According to my classification of types of character …, Giovanni is a combination of the passionate sinner and the rationalizing fool. In so far as he is ruined by his inability to control his unruly passions, we can pity him, since all men after the Fall are susceptible to beauty, quick to justify their actions, and insufficiently rational in overcoming their weaknesses. In so far as he justifies himself through twisted logic and pseudo-heroic posturing, he transforms himself into a grotesque and almost ludicrous figure who elicits our shock and at times amusement at his arguments. The exact nature of the fusion of the two types would depend in part on the way Giovanni is presented; also some in the audience would no doubt be more inclined to pity him and others to scorn him. But Giovanni never becomes a noble victim. The structure and tone of the play make clear that the pressures on him are the usual temptations of a world corrupted by the Fall and that Giovanni's moral collapse is an example of how passion can corrupt and degrade even the worthiest individual. Annabella falls too, but, in contrast to Giovanni, repents and becomes at the end of the play an example of the noble victim; unfortunately she has learned too late what proper values are and must die as a consequence of the tragic events initiated by the earlier sin.

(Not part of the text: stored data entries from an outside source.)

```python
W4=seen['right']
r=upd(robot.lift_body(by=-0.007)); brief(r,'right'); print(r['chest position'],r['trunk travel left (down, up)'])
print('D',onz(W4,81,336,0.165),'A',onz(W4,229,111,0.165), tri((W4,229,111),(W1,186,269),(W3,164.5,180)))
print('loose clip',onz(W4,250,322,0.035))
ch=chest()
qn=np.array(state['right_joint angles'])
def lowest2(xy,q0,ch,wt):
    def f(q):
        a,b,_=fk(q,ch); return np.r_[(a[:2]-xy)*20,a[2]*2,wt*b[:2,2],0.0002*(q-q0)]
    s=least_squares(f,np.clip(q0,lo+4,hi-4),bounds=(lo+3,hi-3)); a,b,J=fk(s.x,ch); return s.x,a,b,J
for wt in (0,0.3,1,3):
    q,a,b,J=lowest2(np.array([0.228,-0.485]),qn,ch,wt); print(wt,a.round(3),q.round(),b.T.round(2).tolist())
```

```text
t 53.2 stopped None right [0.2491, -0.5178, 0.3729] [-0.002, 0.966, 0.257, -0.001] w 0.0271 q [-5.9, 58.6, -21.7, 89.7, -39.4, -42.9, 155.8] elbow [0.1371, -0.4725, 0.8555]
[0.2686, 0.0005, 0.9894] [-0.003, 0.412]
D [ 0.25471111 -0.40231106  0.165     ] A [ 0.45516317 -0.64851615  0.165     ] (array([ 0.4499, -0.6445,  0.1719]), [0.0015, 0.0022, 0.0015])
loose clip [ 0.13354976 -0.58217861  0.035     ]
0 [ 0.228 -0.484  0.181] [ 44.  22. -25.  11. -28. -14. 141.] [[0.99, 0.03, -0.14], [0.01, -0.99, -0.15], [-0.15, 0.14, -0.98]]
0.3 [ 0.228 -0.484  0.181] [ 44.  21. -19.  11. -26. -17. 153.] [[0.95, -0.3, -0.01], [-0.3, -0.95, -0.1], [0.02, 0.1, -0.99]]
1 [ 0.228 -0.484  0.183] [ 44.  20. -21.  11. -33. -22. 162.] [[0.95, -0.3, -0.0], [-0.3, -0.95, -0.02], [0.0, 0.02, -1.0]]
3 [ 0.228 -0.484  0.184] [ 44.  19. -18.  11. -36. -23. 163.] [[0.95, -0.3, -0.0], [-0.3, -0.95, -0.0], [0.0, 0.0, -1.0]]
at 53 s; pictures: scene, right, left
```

While this traditional moral framework operates in 'Tis Pity, it would be wrong to put all of the stress there. Giovanni is a sinning and foolish everyman who must be evaluated by traditional Christian humanist assumptions, but he is also a vehicle for sophisticated, satiric comment on issues of the day. In his arguments in defense of love and fatalism, Giovanni twists various contemporary theories of love, ethics, and psychology. A Caroline audience aware of the topicality of his arguments could be expected to see that satirizing Giovanni also means satirizing the perverted arguments that he uses. In achieving such a response to Giovanni, Ford is aided by the air of melodramatic unreality that pervades the play. Giovanni is no ordinary sinner. In making him an incestuous lover, a blasphemous atheist, and a sensational murderer, Ford makes his problems so extreme that an audience would inevitably feel less emotionally involved. Ford's intention seems to have been to write an exciting entertainment that would add melodramatic and satiric elements to his basically morality-play structure. The result is a witty, ironic, often cynical appraisal of man's capacity for evil and for absurdity, all made delightfully, at times scandalously, sensational by the very outrageousness of the deeds. If we are to appreciate 'Tis Pity, we must take it on its own terms and avoid the temptation to fit it into any preconceived notion of what a play on this subject should be.

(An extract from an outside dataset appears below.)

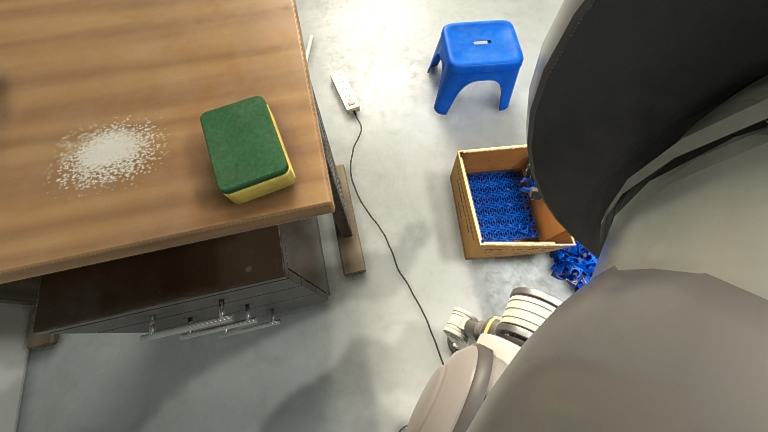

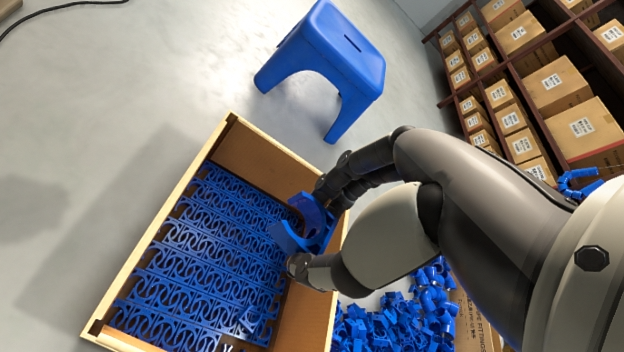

The brilliant opening scene in which Giovanni boldly but illogically defends atheism and incest to the shocked but understanding Friar Bonaventura does much to shape our reaction to Giovanni's love. Scholars who view the friar as a muddled, narrow-minded moralist should notice that Ford carefully associates him with the virtues of Giovanni's former life. It is the friar who as Giovanni's tutor over a long period shaped him into “that miracle of Wit, / Who once within these three Moneths wert esteem'd / A wonder of thine age, throughout Bononia” (B1v; I, i). It is the friar to whom Giovanni naturally turns in his trouble, and the references to him as “Gentle Father” (B1; I, i) and “deare Confessor” (B1v; I, i) seem to indicate that he does so with great respect. Giovanni, far from regarding his advice as narrowly dogmatic, twice refers to his counsel as life-giving; he also notes the “pitty and compassion” (B1v; I, i) in the friar's eyes. But the friar, despite his sympathy for Giovanni's plight, is completely opposed to Giovanni's clever but perverted arguments. He insists that the course Giovanni is following can only lead to death and destruction: “hast thou left the Schooles / Of Knowledge, to converse with Lust and Death?” (B1v; I, i). His life-giving counsel is that Giovanni's only hope is to “Begge Heaven to cleanse the leprosie of Lust / That rots thy Soule” (B2; I, i). In his simple refutation of Giovanni's involved arguments the friar states that Giovanni is forgetting or ignoring that in the Christian scheme the order of nature and the order of grace are fused. Certainly man should reason (and we should remember that it was the friar who taught Giovanni his philosophy), but man's reason, according to the friar, is misguided unless it is directed by God. If you depend upon reason alone, you are apt to fall into perversions of right reason:

                                                            wits that presum'd
On wit too much, by striving how to prove
There was no God; with foolish grounds of Art,
Discover'd first the neerest way to Hell.

(B1; I, i)

The friar, by implication here and explicitly later (E1; II, v), goes so far as to admit that incest could be defended according to the natural law,2 but he is emphatic in stressing that that proves only that the opposition to incest is based on the divine law.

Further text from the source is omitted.